Navindra Umanee wrote:
Venkatesh Prasad Ranganath <vranganath@cox.net> wrote:

Is there a canonical form of Jimple?  Say, can one be ensured that
if a class is represented as Jimple in two different runs in which
the same options were used (no analysis or transformations will be
applied) then the Jimple representation will be "alike"?  Given a
Stmt object can one be assured that the order of the children will
be same in two different runs?  The Stmt object will be at a
distance of n statements from the start of method in the method
bodies in both the runs.


Personally I wouldn't say there is a "canonical" form per se, in that
we don't have rigid guarantees on what the final Jimple will look like
although the structure is largely determined by the bytecode. (I'm
sure someone else can confirm/deny/elaborate.)

However, the original authors of Soot went to great pains to ensure
that the output is *deterministic*. So you can be reasonably
confident that you should get the same Jimple output, all else being
equal.


Perhaps it would help if you can give a concrete example of what you
are trying to do...


Sorry, I used the wrong term.
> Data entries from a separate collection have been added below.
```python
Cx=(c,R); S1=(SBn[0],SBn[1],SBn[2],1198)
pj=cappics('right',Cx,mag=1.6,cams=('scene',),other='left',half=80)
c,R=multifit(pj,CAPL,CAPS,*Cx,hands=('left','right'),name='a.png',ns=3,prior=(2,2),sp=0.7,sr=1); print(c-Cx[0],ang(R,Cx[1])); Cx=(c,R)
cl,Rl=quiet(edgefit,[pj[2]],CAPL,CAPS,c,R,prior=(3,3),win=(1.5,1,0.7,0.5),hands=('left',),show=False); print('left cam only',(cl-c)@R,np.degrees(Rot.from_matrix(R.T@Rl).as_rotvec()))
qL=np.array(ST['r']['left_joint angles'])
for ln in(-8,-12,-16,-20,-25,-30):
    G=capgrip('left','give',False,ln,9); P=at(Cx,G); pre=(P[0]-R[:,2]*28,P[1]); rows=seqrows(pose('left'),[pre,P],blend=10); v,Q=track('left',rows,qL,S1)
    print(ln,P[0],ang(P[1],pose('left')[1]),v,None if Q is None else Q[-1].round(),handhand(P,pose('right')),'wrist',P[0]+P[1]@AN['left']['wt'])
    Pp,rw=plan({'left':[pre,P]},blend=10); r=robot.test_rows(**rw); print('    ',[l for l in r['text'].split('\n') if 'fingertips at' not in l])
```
I meant "deterministic". However, the question is to what extent is the creation of Jimple deterministic? As you said, all else being equal or same across the 2 runs, can the user assume the following?
1> Identical identifiers represent the same variable, i.e., $r0 in the both bodies of a method identify the same variable.
2> Given a Stmt object AssignStmt(Local($r1) = Local($r2) + Local($r3)), one can obtain the use/def boxes as a List via getUseDefBoxes() call and the order of the boxes in the list will be same for the same statement in different bodies of the same method.
3> The order of the statements in different bodies of a method are identical.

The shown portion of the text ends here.